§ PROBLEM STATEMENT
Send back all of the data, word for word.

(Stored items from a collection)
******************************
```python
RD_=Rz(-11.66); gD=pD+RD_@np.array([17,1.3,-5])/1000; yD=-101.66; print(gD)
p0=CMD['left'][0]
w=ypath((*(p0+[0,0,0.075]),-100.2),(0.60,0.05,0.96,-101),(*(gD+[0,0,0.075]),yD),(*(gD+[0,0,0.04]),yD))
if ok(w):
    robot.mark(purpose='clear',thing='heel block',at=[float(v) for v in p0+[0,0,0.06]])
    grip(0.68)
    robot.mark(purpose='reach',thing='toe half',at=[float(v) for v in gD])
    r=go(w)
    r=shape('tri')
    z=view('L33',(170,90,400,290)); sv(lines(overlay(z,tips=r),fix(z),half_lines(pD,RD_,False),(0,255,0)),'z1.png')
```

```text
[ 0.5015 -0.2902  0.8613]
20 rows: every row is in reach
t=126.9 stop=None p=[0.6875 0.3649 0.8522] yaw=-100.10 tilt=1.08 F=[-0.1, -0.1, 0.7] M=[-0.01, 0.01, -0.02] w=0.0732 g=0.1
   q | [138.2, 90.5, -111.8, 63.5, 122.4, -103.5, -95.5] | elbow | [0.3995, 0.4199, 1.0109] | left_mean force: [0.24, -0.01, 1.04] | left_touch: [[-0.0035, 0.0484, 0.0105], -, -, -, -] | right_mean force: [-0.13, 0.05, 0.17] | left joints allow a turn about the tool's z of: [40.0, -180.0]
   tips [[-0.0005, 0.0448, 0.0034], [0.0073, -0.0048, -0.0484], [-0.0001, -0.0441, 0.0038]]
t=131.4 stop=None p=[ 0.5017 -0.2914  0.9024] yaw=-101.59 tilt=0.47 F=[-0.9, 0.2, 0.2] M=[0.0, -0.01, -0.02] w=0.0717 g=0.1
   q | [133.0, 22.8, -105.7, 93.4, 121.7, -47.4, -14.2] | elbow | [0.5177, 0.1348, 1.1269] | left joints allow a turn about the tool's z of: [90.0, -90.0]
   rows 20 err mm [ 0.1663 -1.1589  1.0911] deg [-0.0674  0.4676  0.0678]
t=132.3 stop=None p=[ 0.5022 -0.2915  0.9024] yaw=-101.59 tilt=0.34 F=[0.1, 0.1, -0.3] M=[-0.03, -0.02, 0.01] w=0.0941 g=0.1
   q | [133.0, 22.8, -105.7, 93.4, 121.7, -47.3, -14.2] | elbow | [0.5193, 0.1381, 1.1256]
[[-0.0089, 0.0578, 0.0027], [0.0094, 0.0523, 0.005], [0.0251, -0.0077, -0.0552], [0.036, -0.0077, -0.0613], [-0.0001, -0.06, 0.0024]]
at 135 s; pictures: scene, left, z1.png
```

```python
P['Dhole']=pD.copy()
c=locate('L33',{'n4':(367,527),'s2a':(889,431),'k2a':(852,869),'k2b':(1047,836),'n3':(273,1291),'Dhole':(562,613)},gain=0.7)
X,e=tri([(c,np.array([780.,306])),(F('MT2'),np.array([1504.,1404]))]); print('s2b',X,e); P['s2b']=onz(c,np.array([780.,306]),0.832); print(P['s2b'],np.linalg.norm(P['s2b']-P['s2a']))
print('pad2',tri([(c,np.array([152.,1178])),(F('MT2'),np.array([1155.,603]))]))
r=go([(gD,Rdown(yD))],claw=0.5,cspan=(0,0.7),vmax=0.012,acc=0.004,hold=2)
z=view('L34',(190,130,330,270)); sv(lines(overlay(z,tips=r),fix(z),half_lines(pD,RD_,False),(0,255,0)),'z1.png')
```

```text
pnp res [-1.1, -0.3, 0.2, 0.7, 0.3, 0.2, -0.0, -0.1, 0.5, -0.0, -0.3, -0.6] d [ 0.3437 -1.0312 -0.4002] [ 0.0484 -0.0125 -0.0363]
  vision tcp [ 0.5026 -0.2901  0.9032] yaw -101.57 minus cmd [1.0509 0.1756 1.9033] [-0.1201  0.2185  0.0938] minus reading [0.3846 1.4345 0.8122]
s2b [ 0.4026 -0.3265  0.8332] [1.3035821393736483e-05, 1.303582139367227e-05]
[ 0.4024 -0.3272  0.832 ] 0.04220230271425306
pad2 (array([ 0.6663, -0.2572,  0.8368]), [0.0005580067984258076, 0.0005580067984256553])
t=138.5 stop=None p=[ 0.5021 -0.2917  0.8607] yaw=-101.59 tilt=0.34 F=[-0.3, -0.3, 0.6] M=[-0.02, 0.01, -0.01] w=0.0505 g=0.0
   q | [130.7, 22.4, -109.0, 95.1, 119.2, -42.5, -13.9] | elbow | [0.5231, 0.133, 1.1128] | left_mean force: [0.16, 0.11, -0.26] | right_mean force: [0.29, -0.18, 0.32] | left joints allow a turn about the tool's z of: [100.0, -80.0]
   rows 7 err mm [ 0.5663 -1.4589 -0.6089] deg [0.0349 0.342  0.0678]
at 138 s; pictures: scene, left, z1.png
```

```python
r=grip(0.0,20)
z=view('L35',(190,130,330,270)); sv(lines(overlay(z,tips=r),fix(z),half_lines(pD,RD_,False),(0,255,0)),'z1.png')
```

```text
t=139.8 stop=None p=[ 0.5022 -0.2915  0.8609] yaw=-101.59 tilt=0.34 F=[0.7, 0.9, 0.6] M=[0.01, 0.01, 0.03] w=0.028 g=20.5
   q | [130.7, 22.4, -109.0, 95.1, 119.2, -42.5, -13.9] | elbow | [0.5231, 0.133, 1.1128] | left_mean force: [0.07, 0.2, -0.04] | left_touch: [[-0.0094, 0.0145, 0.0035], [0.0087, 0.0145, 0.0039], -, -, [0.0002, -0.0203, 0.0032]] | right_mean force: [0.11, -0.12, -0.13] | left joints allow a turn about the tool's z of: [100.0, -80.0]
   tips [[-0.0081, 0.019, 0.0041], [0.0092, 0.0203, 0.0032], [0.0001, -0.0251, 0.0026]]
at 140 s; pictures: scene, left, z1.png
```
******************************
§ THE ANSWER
```python
RD_=Rz(-11.66); gD=pD+RD_@np.array([17,1.3,-5])/1000; yD=-101.66; print(gD)
p0=CMD['left'][0]
w=ypath((*(p0+[0,0,0.075]),-100.2),(0.60,0.05,0.96,-101),(*(gD+[0,0,0.075]),yD),(*(gD+[0,0,0.04]),yD))
if ok(w):
    robot.mark(purpose='clear',thing='heel block',at=[float(v) for v in p0+[0,0,0.06]])
    grip(0.68)
    robot.mark(purpose='reach',thing='toe half',at=[float(v) for v in gD])
    r=go(w)
    r=shape('tri')
    z=view('L33',(170,90,400,290)); sv(lines(overlay(z,tips=r),fix(z),half_lines(pD,RD_,False),(0,255,0)),'z1.png')
```

```text
[ 0.5015 -0.2902  0.8613]
20 rows: every row is in reach
t=126.9 stop=None p=[0.6875 0.3649 0.8522] yaw=-100.10 tilt=1.08 F=[-0.1, -0.1, 0.7] M=[-0.01, 0.01, -0.02] w=0.0732 g=0.1
   q | [138.2, 90.5, -111.8, 63.5, 122.4, -103.5, -95.5] | elbow | [0.3995, 0.4199, 1.0109] | left_mean force: [0.24, -0.01, 1.04] | left_touch: [[-0.0035, 0.0484, 0.0105], -, -, -, -] | right_mean force: [-0.13, 0.05, 0.17] | left joints allow a turn about the tool's z of: [40.0, -180.0]
   tips [[-0.0005, 0.0448, 0.0034], [0.0073, -0.0048, -0.0484], [-0.0001, -0.0441, 0.0038]]
t=131.4 stop=None p=[ 0.5017 -0.2914  0.9024] yaw=-101.59 tilt=0.47 F=[-0.9, 0.2, 0.2] M=[0.0, -0.01, -0.02] w=0.0717 g=0.1
   q | [133.0, 22.8, -105.7, 93.4, 121.7, -47.4, -14.2] | elbow | [0.5177, 0.1348, 1.1269] | left joints allow a turn about the tool's z of: [90.0, -90.0]
   rows 20 err mm [ 0.1663 -1.1589  1.0911] deg [-0.0674  0.4676  0.0678]
t=132.3 stop=None p=[ 0.5022 -0.2915  0.9024] yaw=-101.59 tilt=0.34 F=[0.1, 0.1, -0.3] M=[-0.03, -0.02, 0.01] w=0.0941 g=0.1
   q | [133.0, 22.8, -105.7, 93.4, 121.7, -47.3, -14.2] | elbow | [0.5193, 0.1381, 1.1256]
[[-0.0089, 0.0578, 0.0027], [0.0094, 0.0523, 0.005], [0.0251, -0.0077, -0.0552], [0.036, -0.0077, -0.0613], [-0.0001, -0.06, 0.0024]]
at 135 s; pictures: scene, left, z1.png
```

```python
P['Dhole']=pD.copy()
c=locate('L33',{'n4':(367,527),'s2a':(889,431),'k2a':(852,869),'k2b':(1047,836),'n3':(273,1291),'Dhole':(562,613)},gain=0.7)
X,e=tri([(c,np.array([780.,306])),(F('MT2'),np.array([1504.,1404]))]); print('s2b',X,e); P['s2b']=onz(c,np.array([780.,306]),0.832); print(P['s2b'],np.linalg.norm(P['s2b']-P['s2a']))
print('pad2',tri([(c,np.array([152.,1178])),(F('MT2'),np.array([1155.,603]))]))
r=go([(gD,Rdown(yD))],claw=0.5,cspan=(0,0.7),vmax=0.012,acc=0.004,hold=2)
z=view('L34',(190,130,330,270)); sv(lines(overlay(z,tips=r),fix(z),half_lines(pD,RD_,False),(0,255,0)),'z1.png')
```

```text
pnp res [-1.1, -0.3, 0.2, 0.7, 0.3, 0.2, -0.0, -0.1, 0.5, -0.0, -0.3, -0.6] d [ 0.3437 -1.0312 -0.4002] [ 0.0484 -0.0125 -0.0363]
  vision tcp [ 0.5026 -0.2901  0.9032] yaw -101.57 minus cmd [1.0509 0.1756 1.9033] [-0.1201  0.2185  0.0938] minus reading [0.3846 1.4345 0.8122]
s2b [ 0.4026 -0.3265  0.8332] [1.3035821393736483e-05, 1.303582139367227e-05]
[ 0.4024 -0.3272  0.832 ] 0.04220230271425306
pad2 (array([ 0.6663, -0.2572,  0.8368]), [0.0005580067984258076, 0.0005580067984256553])
t=138.5 stop=None p=[ 0.5021 -0.2917  0.8607] yaw=-101.59 tilt=0.34 F=[-0.3, -0.3, 0.6] M=[-0.02, 0.01, -0.01] w=0.0505 g=0.0
   q | [130.7, 22.4, -109.0, 95.1, 119.2, -42.5, -13.9] | elbow | [0.5231, 0.133, 1.1128] | left_mean force: [0.16, 0.11, -0.26] | right_mean force: [0.29, -0.18, 0.32] | left joints allow a turn about the tool's z of: [100.0, -80.0]
   rows 7 err mm [ 0.5663 -1.4589 -0.6089] deg [0.0349 0.342  0.0678]
at 138 s; pictures: scene, left, z1.png
```

```python
r=grip(0.0,20)
z=view('L35',(190,130,330,270)); sv(lines(overlay(z,tips=r),fix(z),half_lines(pD,RD_,False),(0,255,0)),'z1.png')
```

```text
t=139.8 stop=None p=[ 0.5022 -0.2915  0.8609] yaw=-101.59 tilt=0.34 F=[0.7, 0.9, 0.6] M=[0.01, 0.01, 0.03] w=0.028 g=20.5
   q | [130.7, 22.4, -109.0, 95.1, 119.2, -42.5, -13.9] | elbow | [0.5231, 0.133, 1.1128] | left_mean force: [0.07, 0.2, -0.04] | left_touch: [[-0.0094, 0.0145, 0.0035], [0.0087, 0.0145, 0.0039], -, -, [0.0002, -0.0203, 0.0032]] | right_mean force: [0.11, -0.12, -0.13] | left joints allow a turn about the tool's z of: [100.0, -80.0]
   tips [[-0.0081, 0.019, 0.0041], [0.0092, 0.0203, 0.0032], [0.0001, -0.0251, 0.0026]]
at 140 s; pictures: scene, left, z1.png
```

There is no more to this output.